The Guardian published a thoughtful, slightly counter-intuitive op-ed yesterday by the English economist and intellectual, Noreena Hertz.
Noreena supports Met Opera chief Peter Gelb’s cancellation of The Death of Klinghoffer relay ‘at this time of rising antisemitism, particularly in Europe’ and furnishes it with credible statistics. She quotes an ADL survey: ‘ 24% of people in western Europe (37% in France, 29% in Spain, 27% in Germany, 69% in Greece) and 34% in eastern Europe (41% in Hungary, 45% in Poland, 38% in Ukraine) harboured antisemitic views.’
However, in justifying the Met’s cancellation, Noreena Hertz promotes an artistic taboo that, in our view, cannot be helpful either for intellectual clarity or for the fight against racism. Here’s here conclusion:
The Death of Klinghoffer neither condemns nor condones the execution of the American Jew Leon Klinghoffer by Palestinian terrorists. In the world of opera this may be acceptable. This may be the prerogative of art. In the real world not taking a stand against antisemitism is categorically not an option.

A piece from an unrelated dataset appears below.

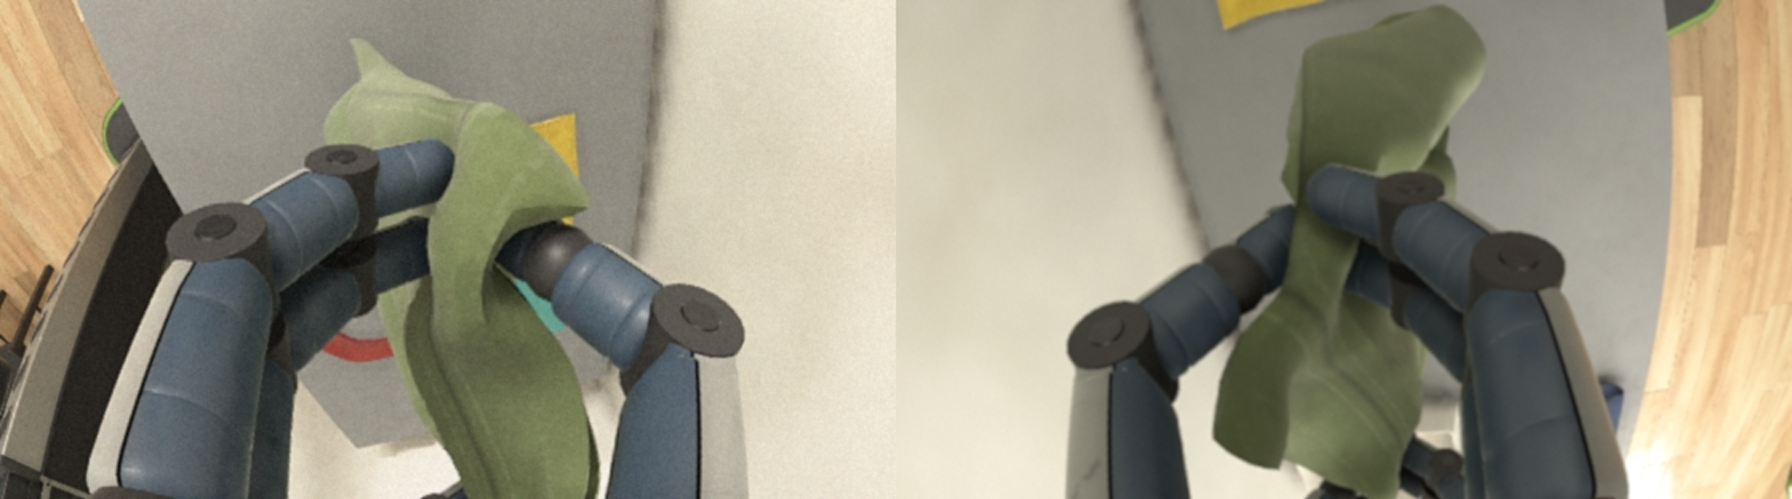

Would that mean a ban on Merchant of Venice, Oliver Twist, Richard Wagner, T. S. Eliot and certain works of Conan Doyle and Agatha Christie?
Isn’t it better to name the beast than to push it under the bed? Few stage works express Arab anti-semitism more directly than Klinghoffer. Gelb’s ban suppresses that recognition.
Nothing is gained by censorship except the closing of minds. Evil exists in this world and art must seek to confront it.
Anti-semitism is a resurgent evil. Let’s name it, shame it and keep it under discussion.